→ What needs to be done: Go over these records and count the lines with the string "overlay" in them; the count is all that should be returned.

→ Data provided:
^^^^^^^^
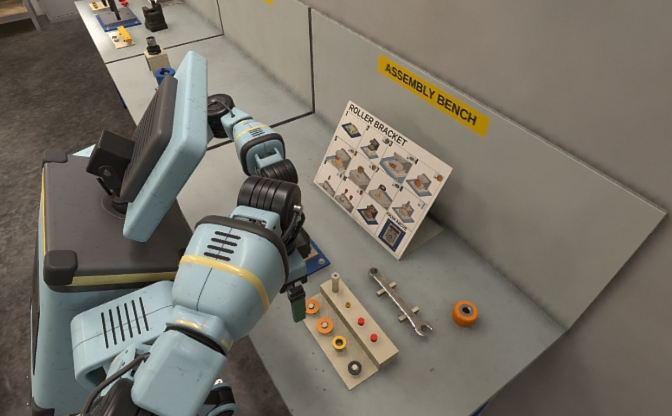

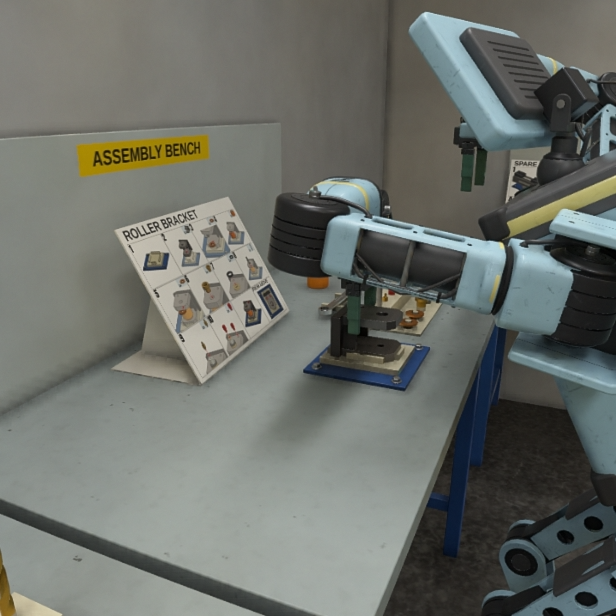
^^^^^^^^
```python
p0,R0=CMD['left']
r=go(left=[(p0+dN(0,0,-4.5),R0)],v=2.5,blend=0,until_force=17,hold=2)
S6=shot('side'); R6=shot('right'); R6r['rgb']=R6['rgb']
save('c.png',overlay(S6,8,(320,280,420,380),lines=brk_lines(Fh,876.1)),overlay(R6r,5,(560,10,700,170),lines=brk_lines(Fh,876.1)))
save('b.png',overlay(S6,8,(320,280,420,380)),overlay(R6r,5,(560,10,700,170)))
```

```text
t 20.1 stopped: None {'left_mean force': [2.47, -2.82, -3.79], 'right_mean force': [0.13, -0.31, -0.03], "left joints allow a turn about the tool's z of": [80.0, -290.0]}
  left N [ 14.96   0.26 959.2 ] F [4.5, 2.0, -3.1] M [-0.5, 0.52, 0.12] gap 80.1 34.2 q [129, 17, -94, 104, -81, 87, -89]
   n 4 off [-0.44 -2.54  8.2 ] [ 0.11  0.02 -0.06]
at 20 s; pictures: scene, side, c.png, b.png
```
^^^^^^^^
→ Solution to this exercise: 2